When is the last time the Internet, even on milder social media platforms like Facebook and Twitter, served as a meeting ground for tea parties between puppies and unicorns? From the YouTube comment sections to the depths of 4chan, the internet is kind of a rough place.
Cordray, the app’s Canadian CEO — who may serve to prove that Canadians aren’t so nice after all — holds that Peeple is a platform for positivity, on which people can provide constructive ratings to their personal connections, and those who are rated can then embrace the feedback as a way to grow.
“People do so much research when they buy a car or make those kinds of decisions. Why not do the same kind of research on other aspects of your life?”
Maybe because people are not objects under warranty or designed to garner the highest consumer satisfaction?
Even if Peeple were to serve as a forum for users to give and receive valuable feedback (like that’ll happen), it wouldn’t change the fact that there is absolutely no need to know every single thing about each person in your life.
Just because a person may have alienated ties with a coworker or an ex doesn’t mean that person can’t be perfectly decent in every other aspect of life; there is no way for Peeple’s rating system to honestly exhibit that complexity.

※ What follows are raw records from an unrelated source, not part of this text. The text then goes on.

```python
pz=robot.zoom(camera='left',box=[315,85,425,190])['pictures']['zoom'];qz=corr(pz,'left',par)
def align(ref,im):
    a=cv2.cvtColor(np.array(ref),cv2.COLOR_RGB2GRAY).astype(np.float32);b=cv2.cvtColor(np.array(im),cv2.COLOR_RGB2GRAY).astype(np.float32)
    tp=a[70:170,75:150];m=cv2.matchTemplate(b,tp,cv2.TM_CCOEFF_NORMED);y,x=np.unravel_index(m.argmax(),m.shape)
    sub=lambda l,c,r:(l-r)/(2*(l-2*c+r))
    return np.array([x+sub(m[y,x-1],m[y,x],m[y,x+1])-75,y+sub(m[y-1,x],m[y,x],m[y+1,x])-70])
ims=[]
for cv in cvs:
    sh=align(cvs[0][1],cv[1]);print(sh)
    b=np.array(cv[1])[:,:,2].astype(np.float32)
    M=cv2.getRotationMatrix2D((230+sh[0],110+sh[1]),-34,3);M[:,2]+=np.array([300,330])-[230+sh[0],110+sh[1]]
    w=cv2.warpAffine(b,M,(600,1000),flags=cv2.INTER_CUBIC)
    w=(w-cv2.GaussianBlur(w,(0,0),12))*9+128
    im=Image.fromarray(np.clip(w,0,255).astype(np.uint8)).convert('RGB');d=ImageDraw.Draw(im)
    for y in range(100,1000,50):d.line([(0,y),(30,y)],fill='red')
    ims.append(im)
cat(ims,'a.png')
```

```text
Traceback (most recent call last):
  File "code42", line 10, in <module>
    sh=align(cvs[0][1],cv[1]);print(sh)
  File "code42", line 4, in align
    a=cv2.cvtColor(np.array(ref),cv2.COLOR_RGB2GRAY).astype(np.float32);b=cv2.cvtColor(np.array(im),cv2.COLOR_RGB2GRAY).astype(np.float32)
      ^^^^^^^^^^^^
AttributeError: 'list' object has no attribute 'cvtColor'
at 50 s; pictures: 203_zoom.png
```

A potential employer or significant other has no right to know intrusive personal details about you, especially those that have nothing to do with your direct relationship to them. In the same sense, people shouldn’t feel pressured into opening Peeple accounts and subjecting themselves to a cruel rating system just because others expect them to be “transparent” before being considered for a new relationship.
Providing a playground for public criticism is bound to cause more conflict than evaluating people the old fashion way — with common sense and conversation. People don’t come with warning tags or satisfaction guarantees. They can’t be reduced to star ratings like products or businesses; Peeple will never work as long as it runs under the assumption that they do.